The Divine Androgyne According To Purusha: Adventures In Cosmic Erotic Ecstasy and Androgyne Bodyconsciousness
- Author: Purusha Larkin
- Cover artist: Robert Uyvari
- Language: English
- Publisher: Sanctuary Publications
- Publication date: 1981
- Publication place: United States
- Media type: Hardcover
- Pages: 200

= The Divine Androgyne According To Purusha =

1981 book by Purusha Larkin

The Divine Androgyne According To Purusha: Adventures In Cosmic Erotic Ecstasy and Androgyne Bodyconsciousness is a 1981 book by Purusha Larkin.

== Summary ==
The book advocates for liberation from sexual repression through the release of physical inhibitions and celebration of physical pleasure, as well as the fusion of sexual ecstasy and religious spirituality.
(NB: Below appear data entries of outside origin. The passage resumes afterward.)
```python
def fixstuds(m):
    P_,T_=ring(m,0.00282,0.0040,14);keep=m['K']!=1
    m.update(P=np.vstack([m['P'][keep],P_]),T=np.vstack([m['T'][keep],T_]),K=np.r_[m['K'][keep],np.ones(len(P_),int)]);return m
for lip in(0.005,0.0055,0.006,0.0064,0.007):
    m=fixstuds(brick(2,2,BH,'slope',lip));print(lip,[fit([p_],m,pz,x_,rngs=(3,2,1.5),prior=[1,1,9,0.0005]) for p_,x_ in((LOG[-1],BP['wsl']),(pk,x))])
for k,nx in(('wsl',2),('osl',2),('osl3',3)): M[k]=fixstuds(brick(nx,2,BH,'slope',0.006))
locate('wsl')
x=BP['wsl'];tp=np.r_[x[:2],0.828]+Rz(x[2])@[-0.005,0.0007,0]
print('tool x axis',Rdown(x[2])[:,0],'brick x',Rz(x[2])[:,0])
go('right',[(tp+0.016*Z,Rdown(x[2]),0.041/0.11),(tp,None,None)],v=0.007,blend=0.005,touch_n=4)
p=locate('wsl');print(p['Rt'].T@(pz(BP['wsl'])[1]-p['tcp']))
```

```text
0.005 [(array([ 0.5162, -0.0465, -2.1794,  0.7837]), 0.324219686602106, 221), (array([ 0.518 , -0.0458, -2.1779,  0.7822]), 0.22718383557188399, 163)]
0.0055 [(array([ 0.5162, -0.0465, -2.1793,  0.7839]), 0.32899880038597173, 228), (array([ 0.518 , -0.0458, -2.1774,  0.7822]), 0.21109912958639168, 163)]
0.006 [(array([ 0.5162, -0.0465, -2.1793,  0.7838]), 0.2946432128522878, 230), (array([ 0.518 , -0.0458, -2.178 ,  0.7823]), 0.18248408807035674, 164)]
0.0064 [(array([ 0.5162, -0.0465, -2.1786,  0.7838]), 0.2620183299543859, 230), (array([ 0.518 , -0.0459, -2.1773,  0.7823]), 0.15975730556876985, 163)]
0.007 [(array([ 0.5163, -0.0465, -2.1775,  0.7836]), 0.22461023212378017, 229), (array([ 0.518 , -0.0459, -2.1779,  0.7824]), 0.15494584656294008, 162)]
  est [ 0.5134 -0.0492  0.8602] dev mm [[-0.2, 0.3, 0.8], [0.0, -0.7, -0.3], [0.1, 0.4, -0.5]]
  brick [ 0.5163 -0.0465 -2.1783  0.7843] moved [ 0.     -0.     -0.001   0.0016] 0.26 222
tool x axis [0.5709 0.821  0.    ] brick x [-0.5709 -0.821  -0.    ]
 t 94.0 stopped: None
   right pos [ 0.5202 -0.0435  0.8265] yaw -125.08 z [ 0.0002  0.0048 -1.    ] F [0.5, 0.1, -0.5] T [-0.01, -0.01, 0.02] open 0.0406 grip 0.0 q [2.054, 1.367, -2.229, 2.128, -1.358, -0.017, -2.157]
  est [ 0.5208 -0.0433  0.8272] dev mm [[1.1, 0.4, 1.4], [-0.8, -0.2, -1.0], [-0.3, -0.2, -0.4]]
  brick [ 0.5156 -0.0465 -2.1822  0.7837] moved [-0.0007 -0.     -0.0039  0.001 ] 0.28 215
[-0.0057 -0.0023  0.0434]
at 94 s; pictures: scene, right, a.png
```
Themes explored in the book include androgyny, tantric sex, body modification, genital piercing, and fisting. In an April 1983 interview, Larkin described the book as teaching males to merge masculinity and femininity, hence his self-styling as a "divine androgyne".

== Reception ==
The book received a mixed reception. Mark Thompson characterized the book as "a deeply felt, spiritually evolved statement on the potentialities of eros and bliss," but indicated that many other critics derided the book as egotistical. The San Francisco Sentinel referred to the book as "a combination of gay sex manual, coffee table conversation piece, and meditational guide to the universe," noting that "Larkin states his arguments clearly and intelligently," but critiquing "his failure to explain how his average reader can find time or energy to pursue sexual ecstasy with the dogged devotion prescribed in The Divine Androgyne." Larkin's emphasis on fisting as a form of cosmic pleasure was further stymied by the spread of HIV/AIDS in the United States, which prompted caution against anal intercourse.

== In popular culture ==
According to the Tom of Finland Foundation, the book introduced a "distinctive form of Gay spirituality." In 2024, the foundation hosted an exhibition by artist-in-residence Sam Ashby that explored "queer spirituality and utopian sexualities through the figure of Purusha." Later that year, the exhibit traveled to the San Mei Gallery in London.